Opinión
La amante ilustrada
Por Ciencias
EL ELECTRÓN LIBRE // MANUEL LOZANO LEYVA
* Catedrático de Física Atómica Molecular y Nuclear en la Universidad de Sevilla
Escribir sobre la historia de las mujeres en la ciencia suele ser un padecimiento, pero hay excepciones. Una es la muy ilustre, alegre y, sobre todo, sabia señora marquesa Émile de Breteuil, Madame de Châtelet, insigne traductora de los Principia de Newton y divulgadora del cálculo infinitesimal e integral inventados por el genial y neurótico inglés así como por el portentoso alemán Leibniz. Pero la señora no sólo hizo legible la intrincada cumbre del pensamiento científico de la época, sino que llevó a cabo sus propios desarrollos matemáticos y originales experimentos y teorías en física.

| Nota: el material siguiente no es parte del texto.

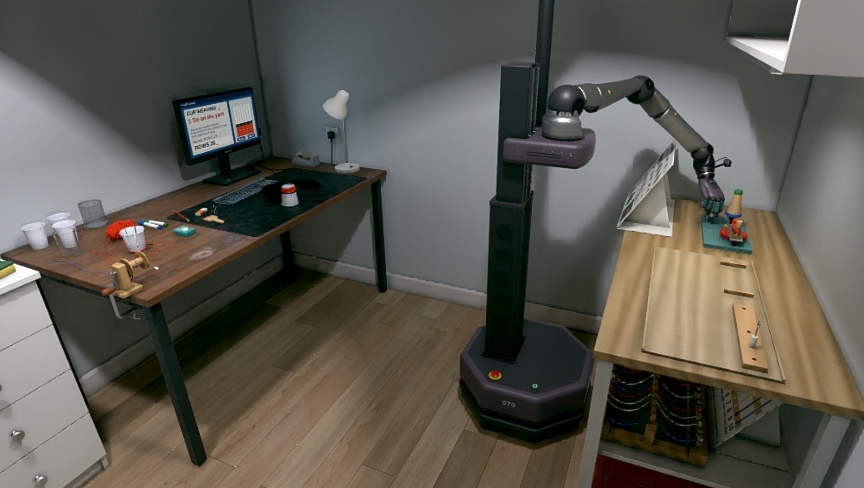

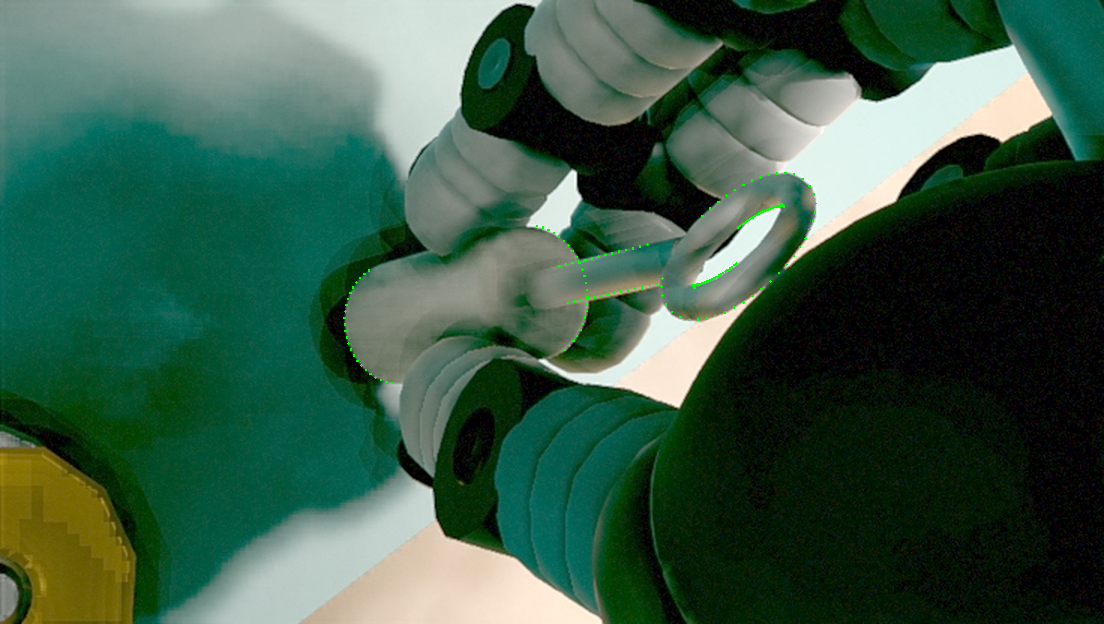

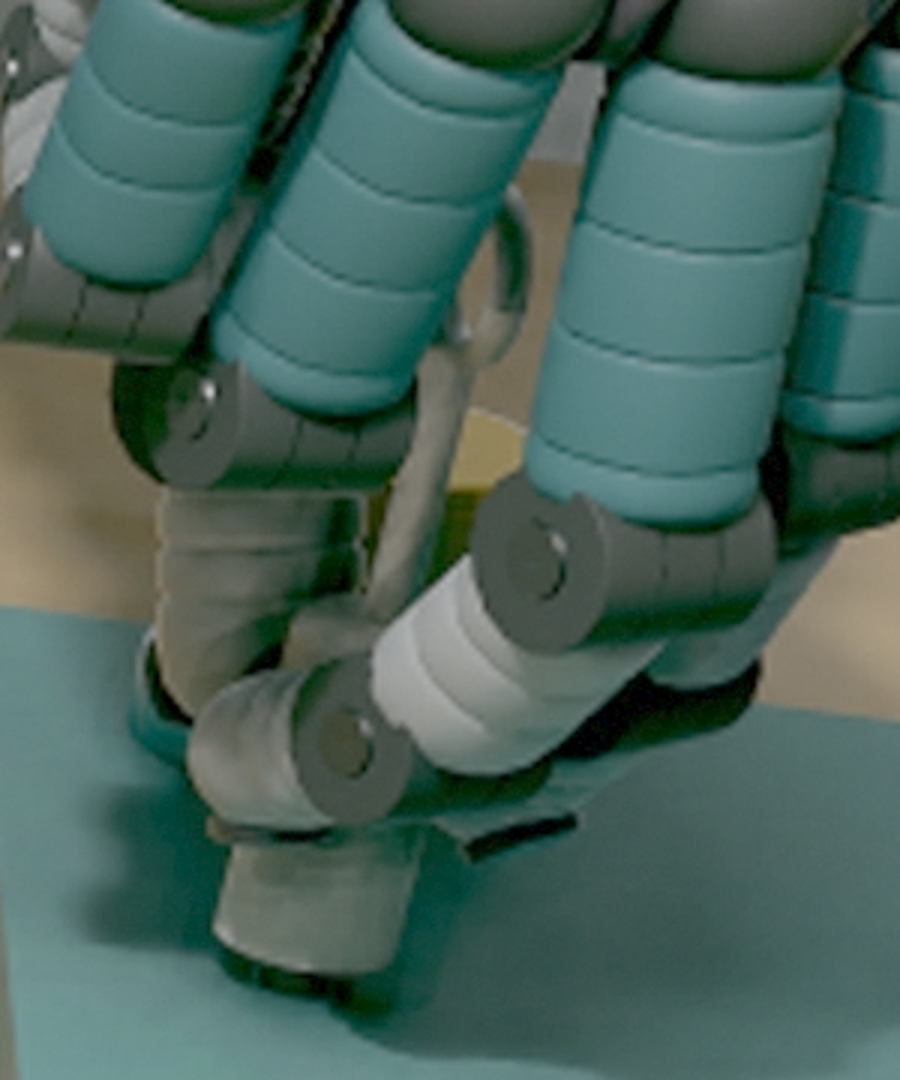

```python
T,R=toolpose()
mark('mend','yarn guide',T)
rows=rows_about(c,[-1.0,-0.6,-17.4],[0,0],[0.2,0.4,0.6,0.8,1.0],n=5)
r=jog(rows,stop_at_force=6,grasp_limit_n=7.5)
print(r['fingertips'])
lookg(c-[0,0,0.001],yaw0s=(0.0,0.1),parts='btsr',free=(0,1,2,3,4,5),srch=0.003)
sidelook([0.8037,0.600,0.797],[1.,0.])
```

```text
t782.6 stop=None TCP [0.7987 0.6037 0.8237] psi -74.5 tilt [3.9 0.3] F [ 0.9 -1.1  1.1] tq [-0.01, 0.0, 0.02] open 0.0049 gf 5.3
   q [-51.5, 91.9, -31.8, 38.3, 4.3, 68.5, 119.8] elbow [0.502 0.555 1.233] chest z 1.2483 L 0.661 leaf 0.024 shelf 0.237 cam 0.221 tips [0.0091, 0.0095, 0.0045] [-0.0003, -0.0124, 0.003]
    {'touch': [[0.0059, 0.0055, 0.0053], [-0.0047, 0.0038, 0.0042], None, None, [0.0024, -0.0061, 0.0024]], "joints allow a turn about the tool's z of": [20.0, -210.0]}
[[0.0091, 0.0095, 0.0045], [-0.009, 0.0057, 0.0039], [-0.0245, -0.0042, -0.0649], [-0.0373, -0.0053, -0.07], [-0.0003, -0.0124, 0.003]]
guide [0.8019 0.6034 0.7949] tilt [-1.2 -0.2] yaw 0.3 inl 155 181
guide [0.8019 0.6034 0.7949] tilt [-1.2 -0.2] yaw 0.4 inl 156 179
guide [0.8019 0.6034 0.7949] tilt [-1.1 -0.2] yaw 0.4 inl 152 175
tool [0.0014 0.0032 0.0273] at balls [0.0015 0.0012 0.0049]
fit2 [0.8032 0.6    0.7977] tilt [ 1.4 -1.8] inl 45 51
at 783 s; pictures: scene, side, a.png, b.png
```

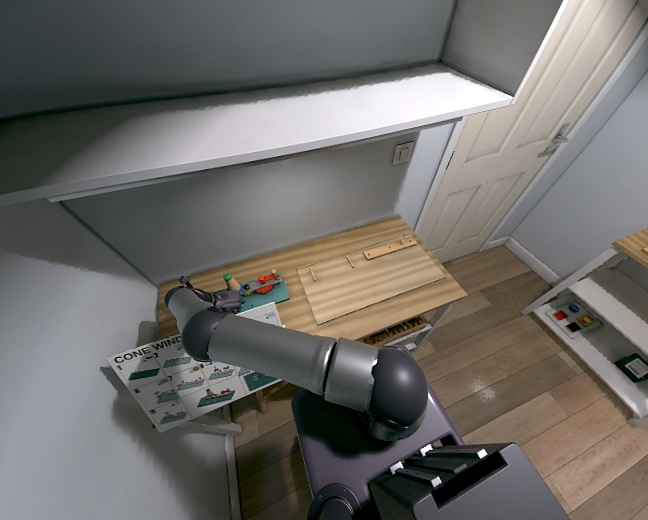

El introductor de embajadores de Luis XIV, el creso barón de Breteuil, se casó con 49 años después de haber disfrutado al máximo de los privilegios de su alcurnia. Tuvo una hija en 1706 y encontró en ella un nuevo goce. Tanta gracia le hacía la mocosa y tan lista le parecía, que el barón disfrutaba luciéndola ante los principales intelectuales que frecuentaban los mejores salones parisinos. Émile tuvo los mejores preceptores de Francia y a los doce años manejaba con habilidad el cálculo y la geometría; hablaba inglés, alemán y español, y traducía del tirón a Aristóteles y Cicerón.
En cuanto fue presentada en sociedad, a los 16 años, la hija del barón se hizo famosa en Versalles no sólo por su agudeza y cultura, sino porque le encantaban las joyas, los vestidos y los afeites de manera que su gran belleza hacía que todos la festejaran. La damita tuvo la suerte, o la vista, de casarse con el marqués de Châtelet, quien no puso cortapisa alguna a su afán científico sino que admitió con orgullo la gran capacidad intelectual de su mujer. Fue un matrimonio de conveniencia y nadie vio mal que cada uno fuera totalmente tolerante con los asuntos amorosos del otro.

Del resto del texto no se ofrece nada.